Compared a few options
Evaluated this against two competitors. Where it wins: headless or headed browser modes and free and open source. Where it lags: mCP ecosystem still maturing. On balance the feature set — especially click, type, navigate, and form-filling actions — justifies the 4 stars for our use case.
Skeptical, then convinced
I went in skeptical — most tools in this space overpromise. It actually delivers on structured accessibility tree snapshots, and works with any MCP-compatible client caught me off guard. Limited usefulness for purely visual tasks is why this isn't a perfect score, still, I'd recommend giving it a real trial.
Q&A
Is it suitable for visual or screenshot-based testing tasks?
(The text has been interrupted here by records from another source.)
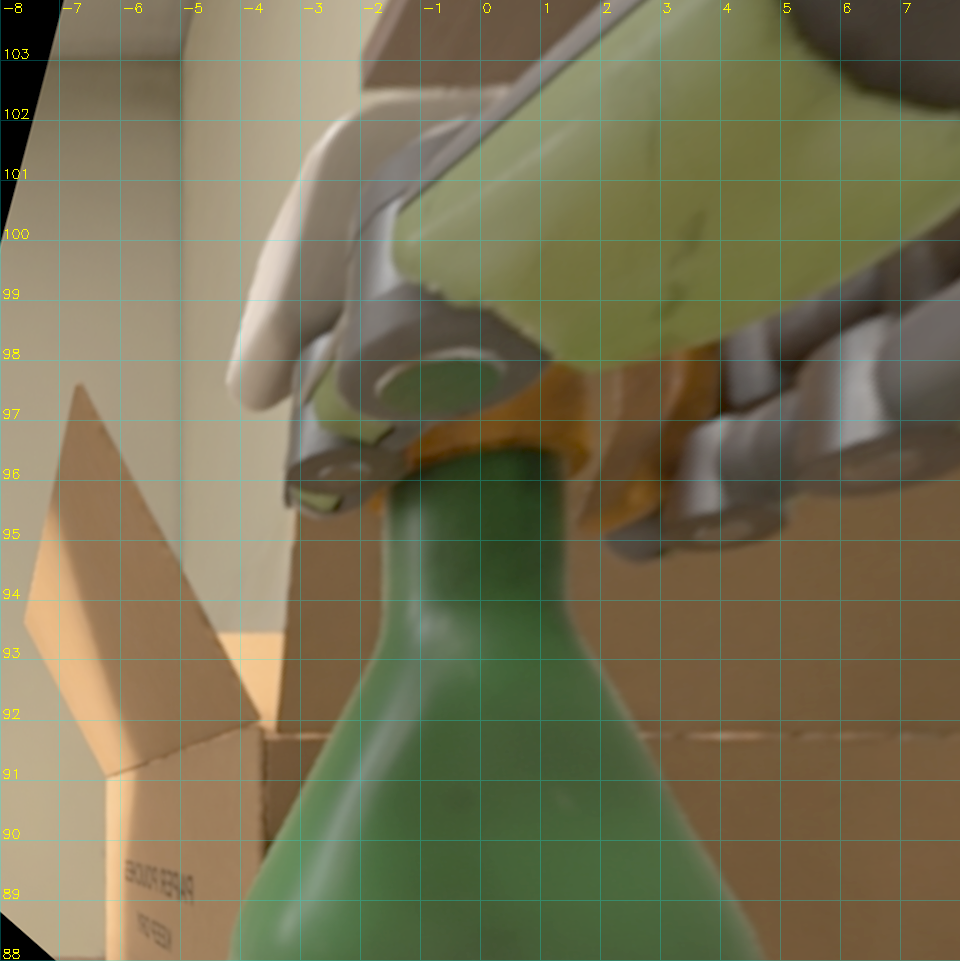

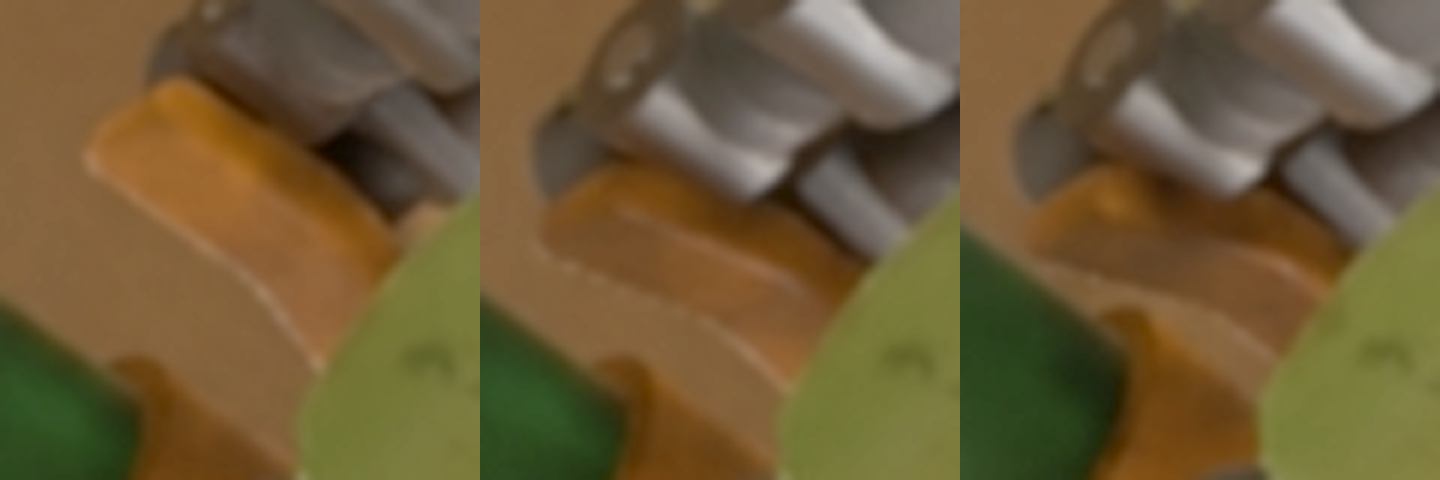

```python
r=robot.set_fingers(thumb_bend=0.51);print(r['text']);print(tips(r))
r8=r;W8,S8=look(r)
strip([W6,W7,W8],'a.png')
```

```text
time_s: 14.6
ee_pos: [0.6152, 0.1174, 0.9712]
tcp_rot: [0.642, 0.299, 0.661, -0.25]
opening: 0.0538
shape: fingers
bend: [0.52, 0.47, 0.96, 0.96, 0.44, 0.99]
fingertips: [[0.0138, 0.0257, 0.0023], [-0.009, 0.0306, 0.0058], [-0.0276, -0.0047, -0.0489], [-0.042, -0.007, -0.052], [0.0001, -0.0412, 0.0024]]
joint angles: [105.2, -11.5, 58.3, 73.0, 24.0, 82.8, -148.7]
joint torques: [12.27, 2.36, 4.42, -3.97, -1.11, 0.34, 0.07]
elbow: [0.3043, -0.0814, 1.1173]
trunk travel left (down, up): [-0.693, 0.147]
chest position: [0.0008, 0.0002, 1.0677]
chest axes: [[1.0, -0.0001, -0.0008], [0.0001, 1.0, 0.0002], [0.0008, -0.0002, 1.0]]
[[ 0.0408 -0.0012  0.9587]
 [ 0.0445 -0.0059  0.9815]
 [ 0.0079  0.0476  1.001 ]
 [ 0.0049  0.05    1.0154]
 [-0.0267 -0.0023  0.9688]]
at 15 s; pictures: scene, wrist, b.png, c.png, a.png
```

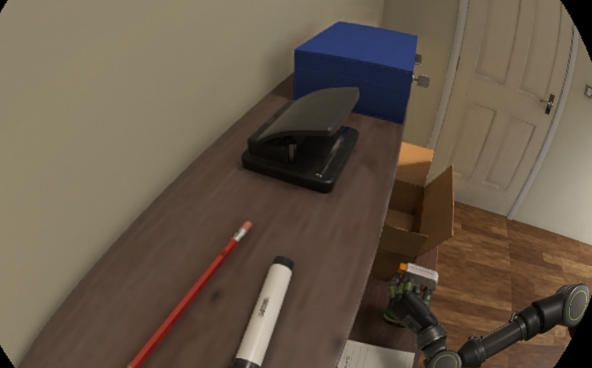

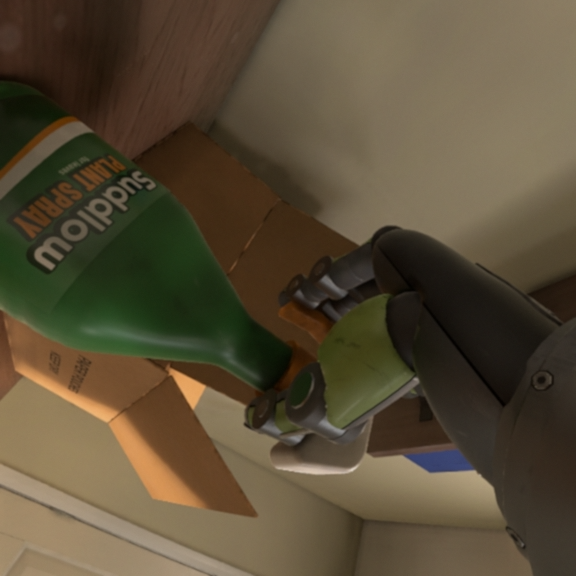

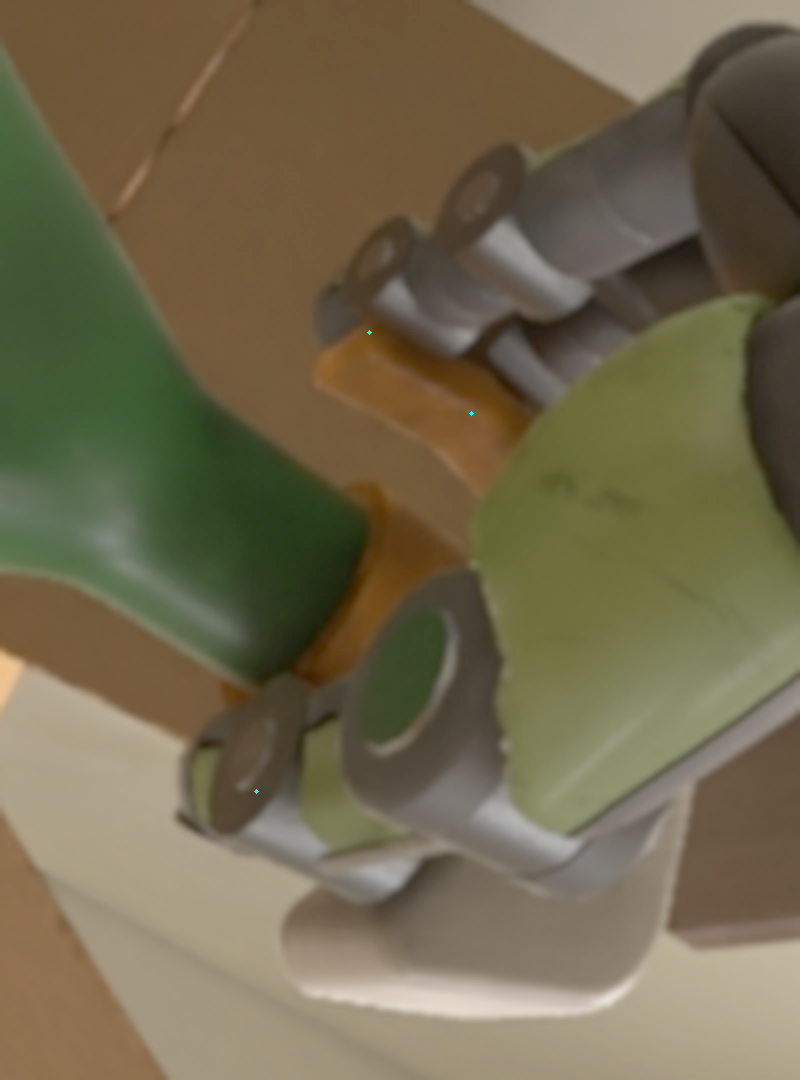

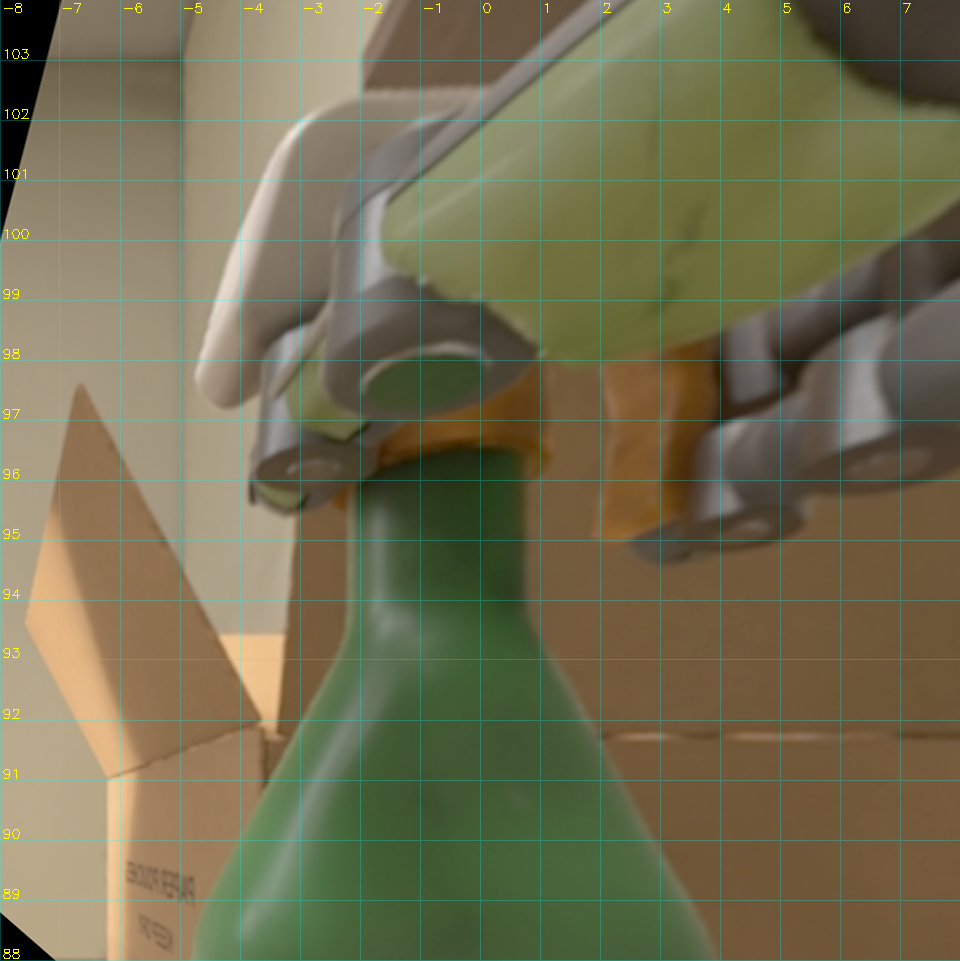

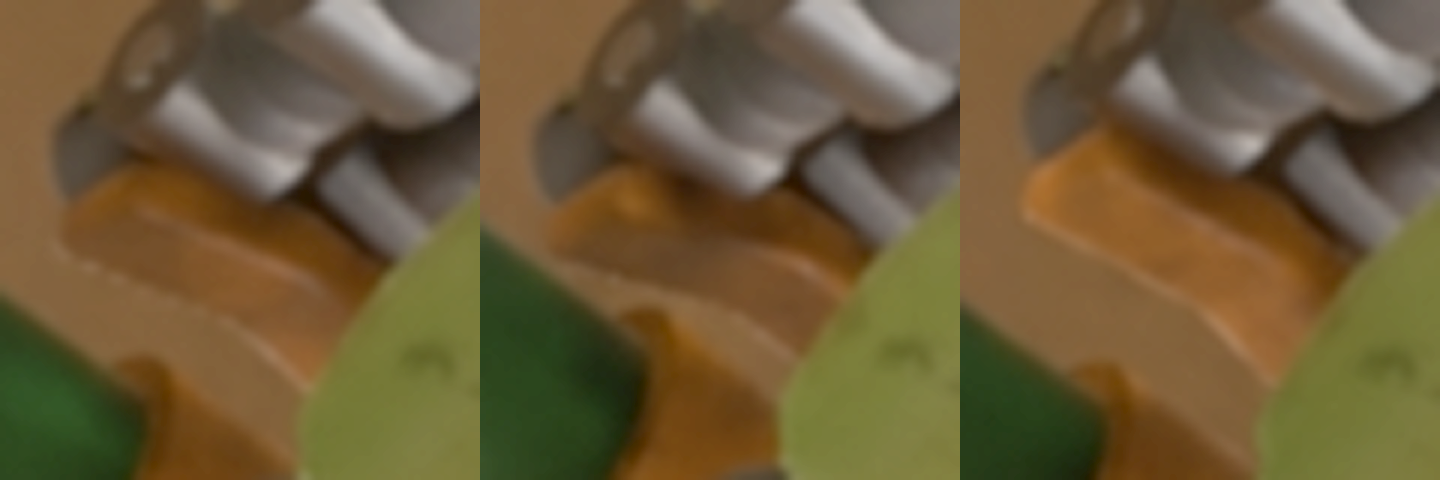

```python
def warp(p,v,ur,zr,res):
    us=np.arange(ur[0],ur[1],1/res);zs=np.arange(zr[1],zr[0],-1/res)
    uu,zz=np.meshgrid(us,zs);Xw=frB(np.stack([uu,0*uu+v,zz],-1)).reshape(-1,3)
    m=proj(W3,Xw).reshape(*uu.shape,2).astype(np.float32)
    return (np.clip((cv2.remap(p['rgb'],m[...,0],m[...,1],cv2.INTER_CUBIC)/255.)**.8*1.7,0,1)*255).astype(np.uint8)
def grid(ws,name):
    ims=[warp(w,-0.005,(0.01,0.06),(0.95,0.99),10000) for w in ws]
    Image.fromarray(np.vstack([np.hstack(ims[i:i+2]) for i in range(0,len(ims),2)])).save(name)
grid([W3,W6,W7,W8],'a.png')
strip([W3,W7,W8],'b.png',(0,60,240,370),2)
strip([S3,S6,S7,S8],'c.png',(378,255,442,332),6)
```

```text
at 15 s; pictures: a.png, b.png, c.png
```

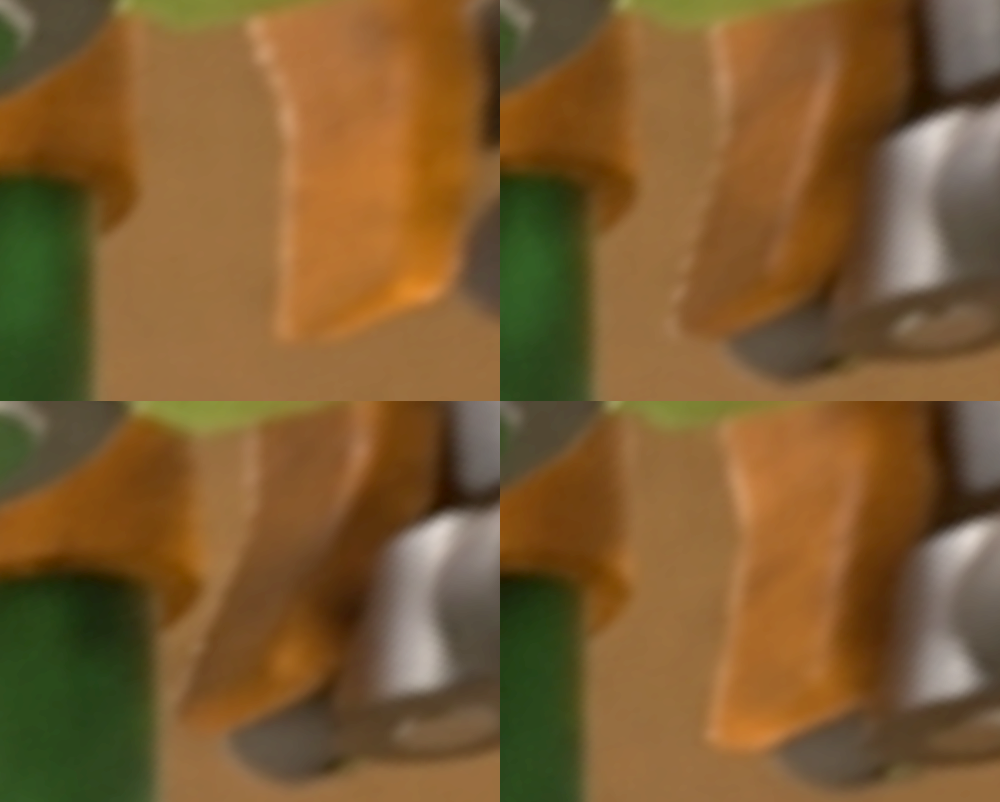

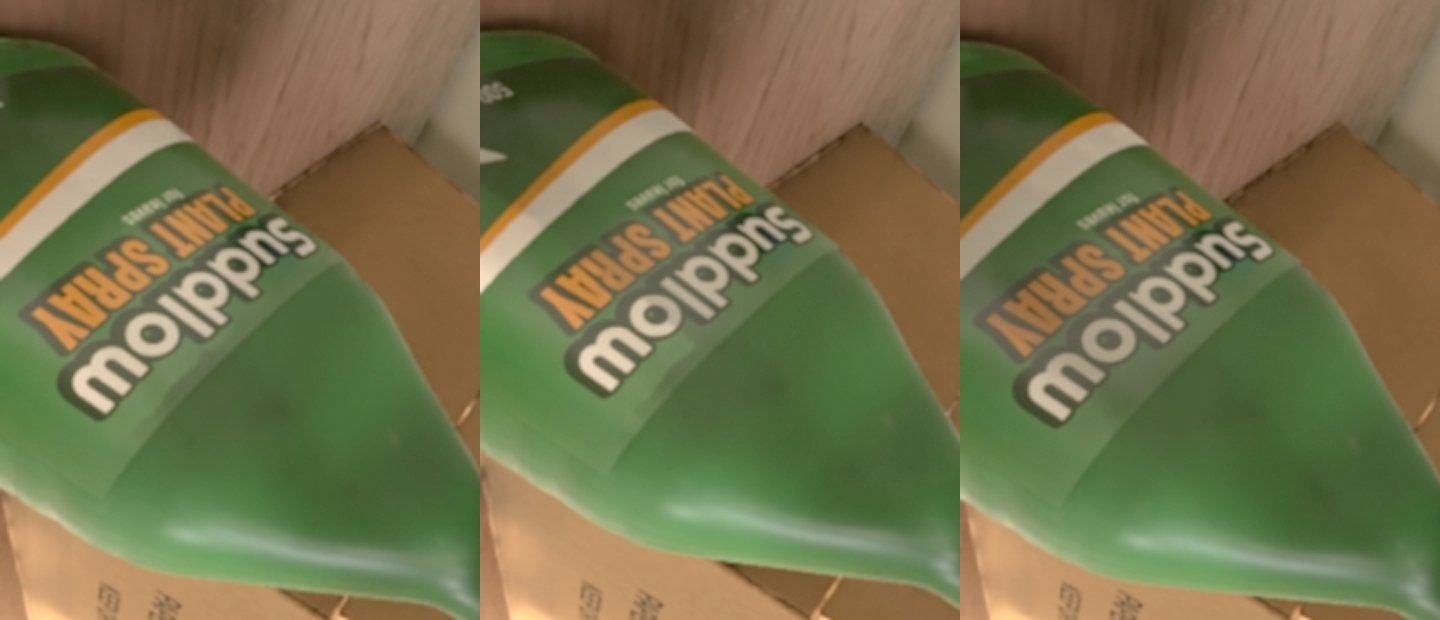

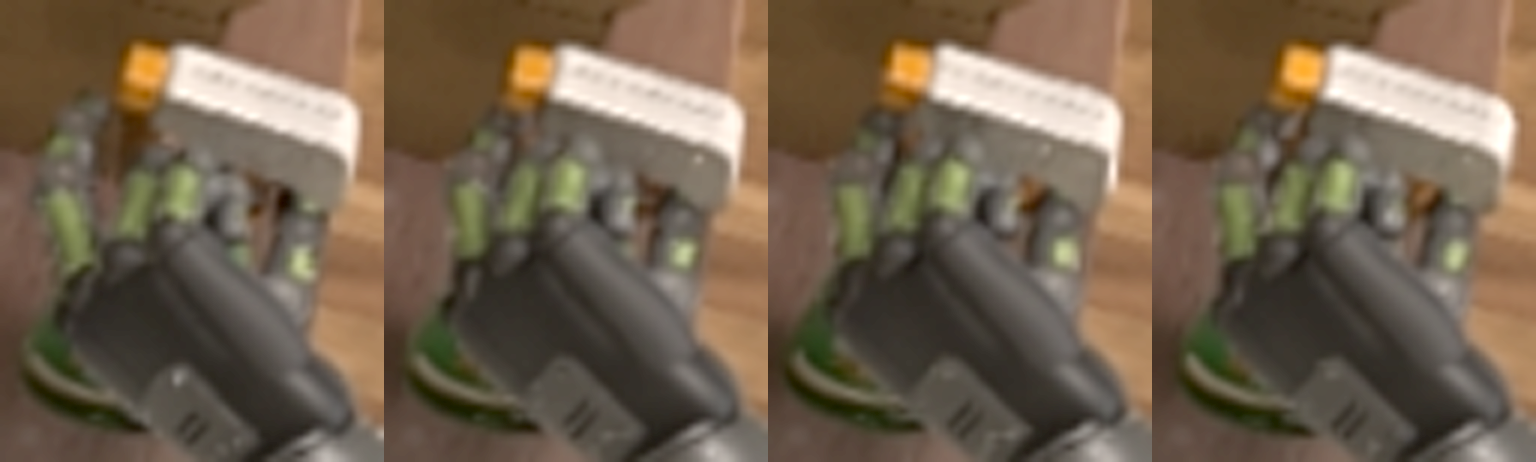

Not really. Playwright MCP is designed around structured accessibility tree snapshots rather than screenshots, which makes it fast and deterministic for DOM-based actions but limits its usefulness for purely visual tasks like pixel comparisons.
How much does Playwright MCP cost and what's the licensing?
Playwright MCP is free and open source, so there are no license fees. You only pay for the underlying compute to run the Node environment and any LLM tokens consumed by your MCP client when interacting with pages.
Which LLM clients and browsers does it work with?
It works with any MCP-compatible client, including Claude Desktop, Cursor, and custom agent frameworks. For browsers, it supports Chromium, Firefox, and WebKit via Playwright, in either headless or headed modes.